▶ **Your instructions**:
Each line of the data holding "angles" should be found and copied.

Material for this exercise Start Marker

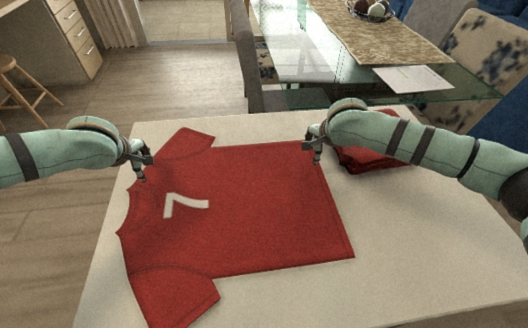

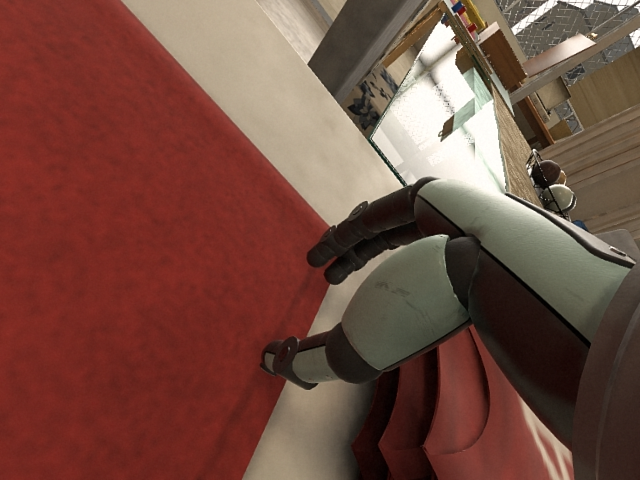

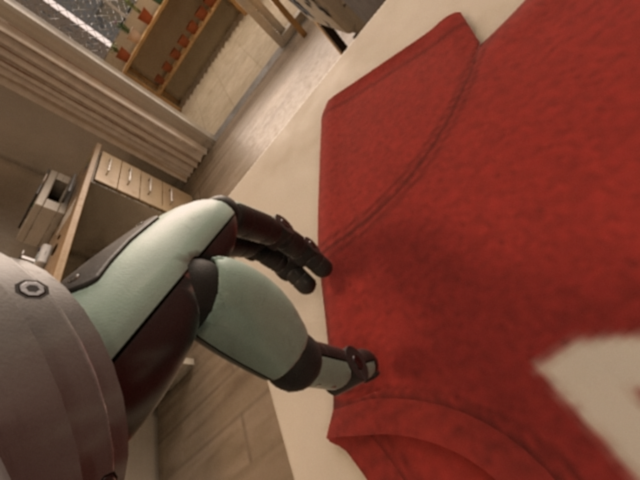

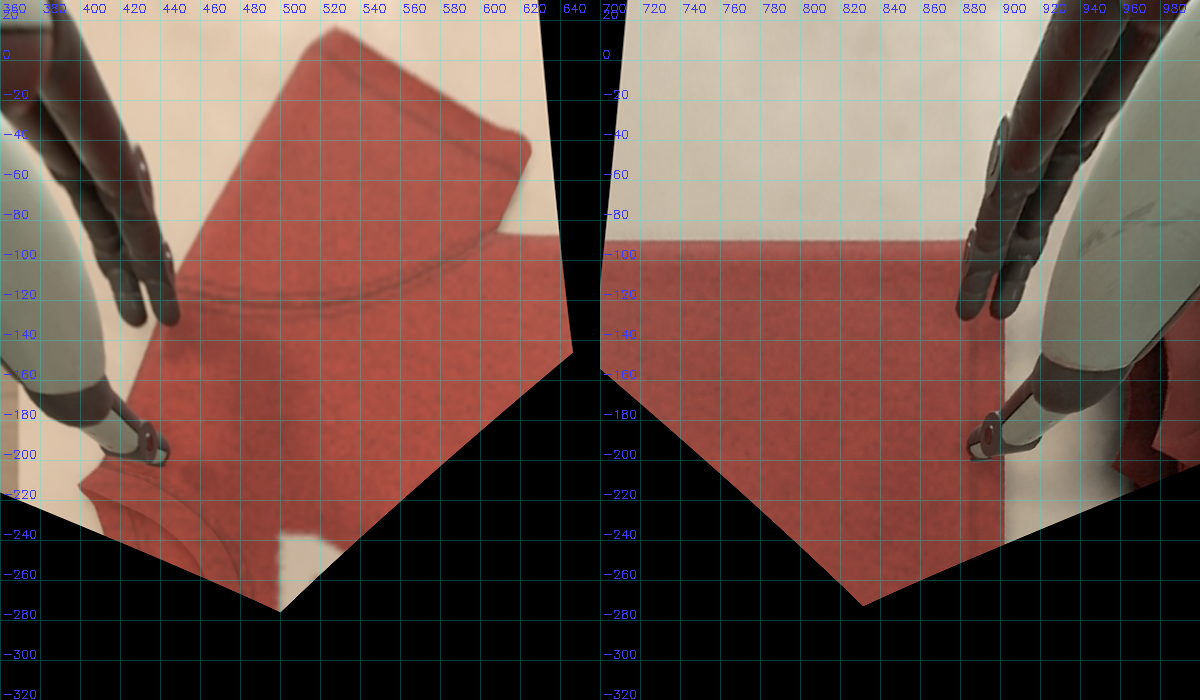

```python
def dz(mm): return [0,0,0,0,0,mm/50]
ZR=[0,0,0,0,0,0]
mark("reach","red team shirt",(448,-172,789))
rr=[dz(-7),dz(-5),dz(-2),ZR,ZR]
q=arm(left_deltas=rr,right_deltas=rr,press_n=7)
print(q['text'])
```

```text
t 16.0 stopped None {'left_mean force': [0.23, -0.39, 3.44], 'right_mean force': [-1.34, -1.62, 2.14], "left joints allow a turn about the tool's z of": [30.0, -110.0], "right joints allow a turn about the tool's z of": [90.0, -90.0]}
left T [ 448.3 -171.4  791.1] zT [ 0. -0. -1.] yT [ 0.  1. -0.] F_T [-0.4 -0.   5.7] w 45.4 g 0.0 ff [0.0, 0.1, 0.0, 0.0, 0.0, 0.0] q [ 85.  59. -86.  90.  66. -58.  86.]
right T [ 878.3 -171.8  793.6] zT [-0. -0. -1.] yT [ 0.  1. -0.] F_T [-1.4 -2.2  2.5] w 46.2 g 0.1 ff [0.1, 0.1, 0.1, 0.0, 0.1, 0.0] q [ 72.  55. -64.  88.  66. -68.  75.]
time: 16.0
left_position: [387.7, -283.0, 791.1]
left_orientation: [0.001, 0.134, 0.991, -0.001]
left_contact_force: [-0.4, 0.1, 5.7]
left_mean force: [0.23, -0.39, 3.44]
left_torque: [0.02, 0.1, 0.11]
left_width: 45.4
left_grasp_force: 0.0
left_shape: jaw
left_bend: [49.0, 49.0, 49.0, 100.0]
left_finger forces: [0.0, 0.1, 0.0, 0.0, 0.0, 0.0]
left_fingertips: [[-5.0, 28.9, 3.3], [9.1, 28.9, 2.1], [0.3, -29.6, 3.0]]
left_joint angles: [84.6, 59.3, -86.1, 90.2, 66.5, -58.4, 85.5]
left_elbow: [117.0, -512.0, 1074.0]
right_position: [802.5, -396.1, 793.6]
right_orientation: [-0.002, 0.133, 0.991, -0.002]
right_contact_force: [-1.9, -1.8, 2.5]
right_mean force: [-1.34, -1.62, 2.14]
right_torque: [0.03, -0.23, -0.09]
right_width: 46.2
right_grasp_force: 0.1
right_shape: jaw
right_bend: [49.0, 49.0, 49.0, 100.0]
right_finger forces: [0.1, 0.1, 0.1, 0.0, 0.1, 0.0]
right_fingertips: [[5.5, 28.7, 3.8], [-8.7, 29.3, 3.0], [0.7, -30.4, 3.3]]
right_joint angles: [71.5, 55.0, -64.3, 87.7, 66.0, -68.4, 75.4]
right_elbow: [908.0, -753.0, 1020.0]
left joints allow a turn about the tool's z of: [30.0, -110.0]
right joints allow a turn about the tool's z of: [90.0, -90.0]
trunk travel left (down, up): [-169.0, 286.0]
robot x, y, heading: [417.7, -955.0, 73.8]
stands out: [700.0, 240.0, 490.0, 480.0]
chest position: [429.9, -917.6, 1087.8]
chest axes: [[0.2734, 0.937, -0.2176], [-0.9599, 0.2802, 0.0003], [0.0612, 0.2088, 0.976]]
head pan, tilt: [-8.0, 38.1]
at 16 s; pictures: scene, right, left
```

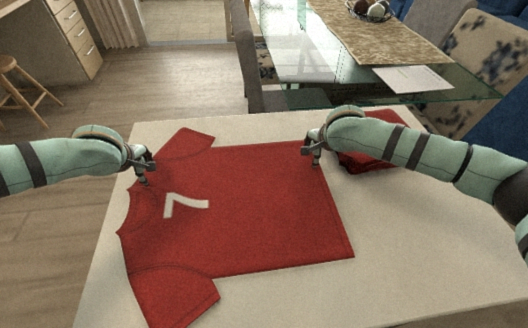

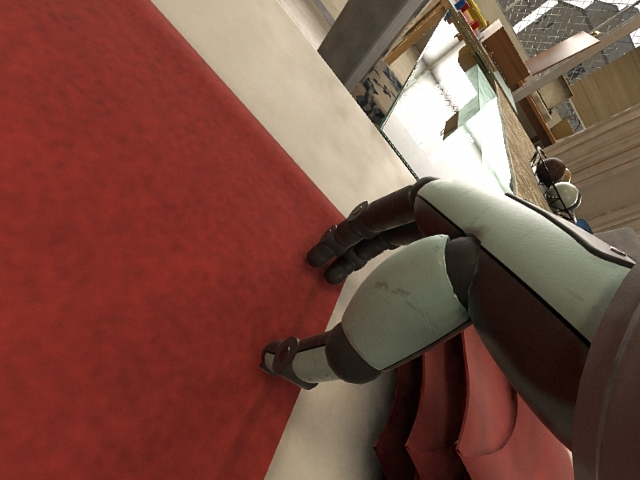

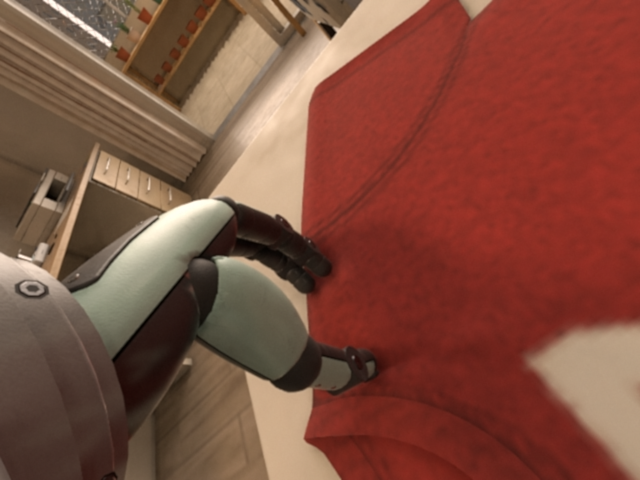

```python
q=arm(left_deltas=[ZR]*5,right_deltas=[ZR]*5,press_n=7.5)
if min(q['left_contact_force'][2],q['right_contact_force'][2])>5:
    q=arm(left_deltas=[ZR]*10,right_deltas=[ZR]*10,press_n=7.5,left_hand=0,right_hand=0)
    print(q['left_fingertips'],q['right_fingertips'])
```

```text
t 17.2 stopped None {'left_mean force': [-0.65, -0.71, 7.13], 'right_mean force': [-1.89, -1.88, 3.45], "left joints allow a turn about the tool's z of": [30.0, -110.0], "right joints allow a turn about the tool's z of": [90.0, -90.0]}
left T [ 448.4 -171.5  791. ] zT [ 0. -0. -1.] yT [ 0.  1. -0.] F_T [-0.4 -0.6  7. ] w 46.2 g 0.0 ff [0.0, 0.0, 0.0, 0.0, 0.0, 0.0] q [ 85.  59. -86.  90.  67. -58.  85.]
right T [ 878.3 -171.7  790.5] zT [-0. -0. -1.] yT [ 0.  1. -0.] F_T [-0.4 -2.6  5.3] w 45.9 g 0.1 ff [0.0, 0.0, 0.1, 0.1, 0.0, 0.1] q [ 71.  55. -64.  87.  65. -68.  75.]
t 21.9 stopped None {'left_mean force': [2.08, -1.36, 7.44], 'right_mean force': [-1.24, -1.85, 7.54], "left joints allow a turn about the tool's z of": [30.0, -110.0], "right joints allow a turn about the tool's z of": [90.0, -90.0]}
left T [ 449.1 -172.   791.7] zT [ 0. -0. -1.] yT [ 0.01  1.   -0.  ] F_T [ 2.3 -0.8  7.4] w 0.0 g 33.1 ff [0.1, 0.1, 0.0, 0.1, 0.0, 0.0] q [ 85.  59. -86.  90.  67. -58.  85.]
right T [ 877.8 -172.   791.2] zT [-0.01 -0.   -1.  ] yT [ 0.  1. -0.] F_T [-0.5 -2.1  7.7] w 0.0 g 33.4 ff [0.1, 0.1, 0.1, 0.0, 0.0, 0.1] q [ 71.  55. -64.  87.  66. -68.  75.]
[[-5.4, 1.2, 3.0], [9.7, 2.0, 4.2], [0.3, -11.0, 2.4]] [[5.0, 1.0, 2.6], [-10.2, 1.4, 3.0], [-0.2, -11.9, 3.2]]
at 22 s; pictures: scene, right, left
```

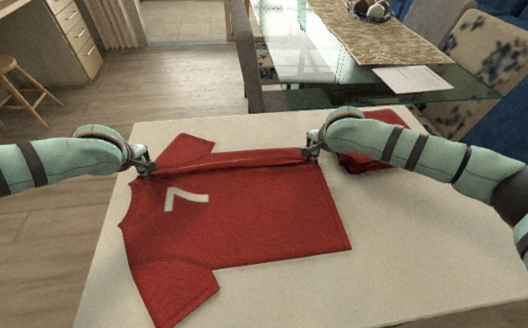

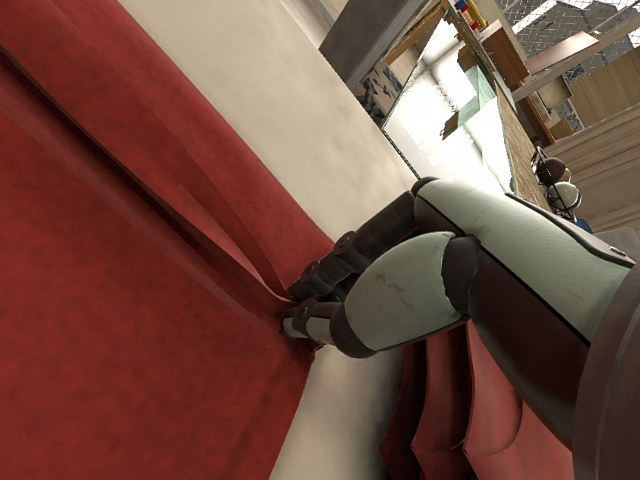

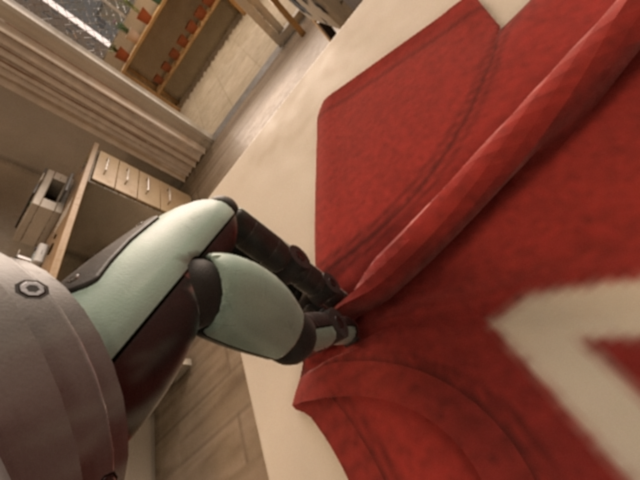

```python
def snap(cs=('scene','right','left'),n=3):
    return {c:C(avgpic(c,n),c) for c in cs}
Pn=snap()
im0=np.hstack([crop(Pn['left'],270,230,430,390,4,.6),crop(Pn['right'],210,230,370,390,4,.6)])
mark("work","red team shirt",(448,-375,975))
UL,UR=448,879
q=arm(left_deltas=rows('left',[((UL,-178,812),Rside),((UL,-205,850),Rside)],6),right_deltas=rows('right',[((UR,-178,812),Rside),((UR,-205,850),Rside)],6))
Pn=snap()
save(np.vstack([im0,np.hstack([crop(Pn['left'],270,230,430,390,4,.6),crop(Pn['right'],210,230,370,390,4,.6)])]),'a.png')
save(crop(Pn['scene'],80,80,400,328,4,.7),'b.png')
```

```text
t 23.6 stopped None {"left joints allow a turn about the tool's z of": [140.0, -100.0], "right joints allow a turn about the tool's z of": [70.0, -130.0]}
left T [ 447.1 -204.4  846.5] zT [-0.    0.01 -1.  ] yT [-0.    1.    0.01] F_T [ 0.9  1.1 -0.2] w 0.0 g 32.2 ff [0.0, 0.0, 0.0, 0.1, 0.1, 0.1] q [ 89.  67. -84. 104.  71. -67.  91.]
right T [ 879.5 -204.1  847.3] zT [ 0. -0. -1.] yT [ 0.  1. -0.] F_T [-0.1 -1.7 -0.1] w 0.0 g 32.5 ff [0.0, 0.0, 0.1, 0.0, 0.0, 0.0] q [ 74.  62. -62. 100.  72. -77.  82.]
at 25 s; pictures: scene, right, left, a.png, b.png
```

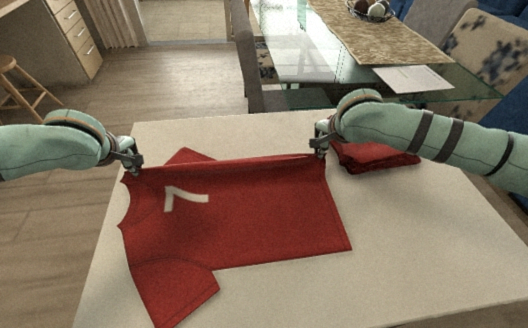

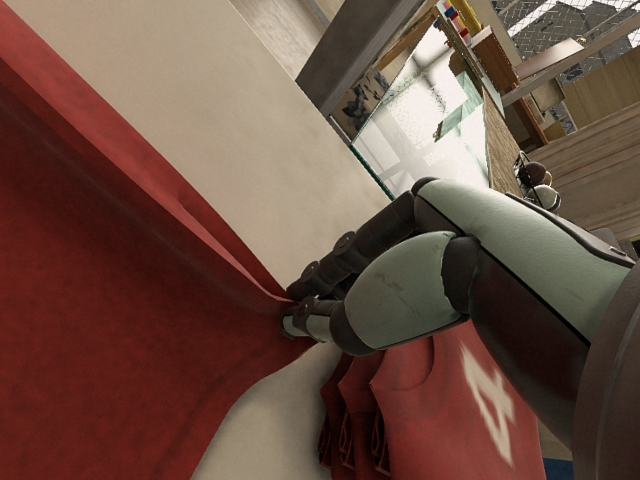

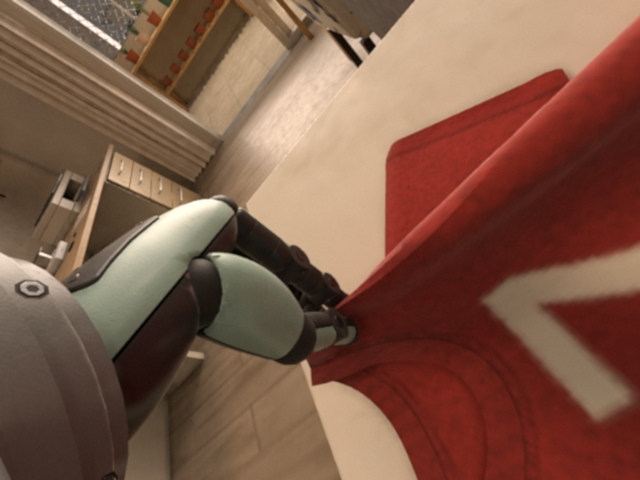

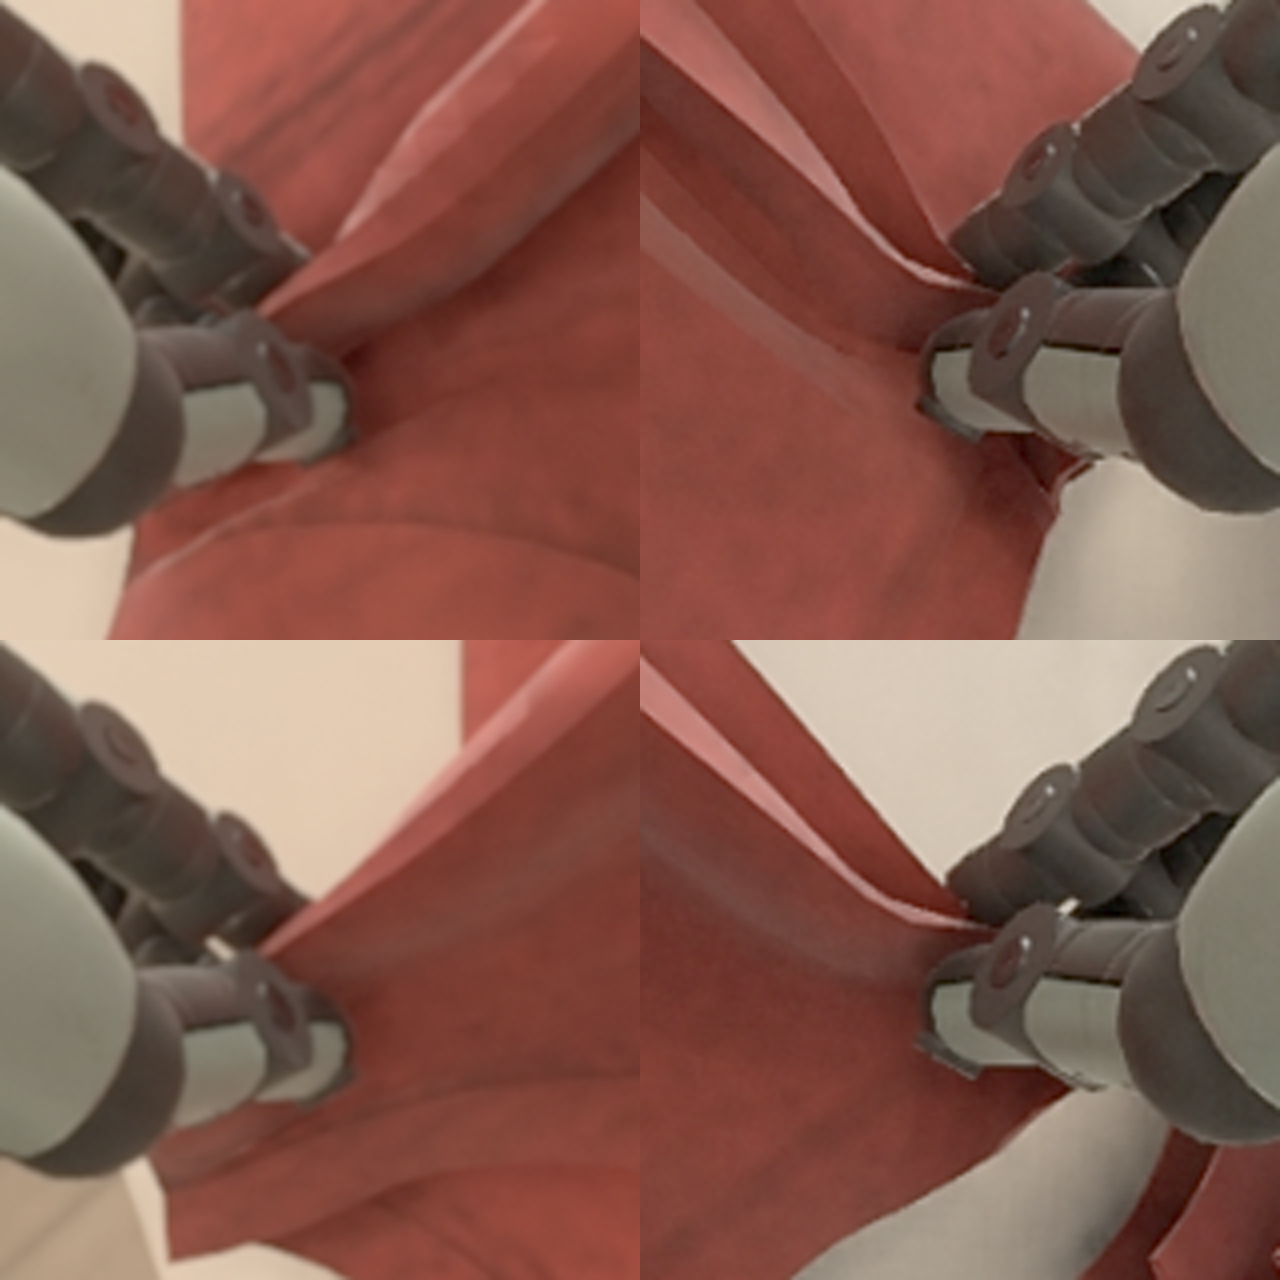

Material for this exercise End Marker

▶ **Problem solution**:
left_joint angles: [84.6, 59.3, -86.1, 90.2, 66.5, -58.4, 85.5]
right_joint angles: [71.5, 55.0, -64.3, 87.7, 66.0, -68.4, 75.4]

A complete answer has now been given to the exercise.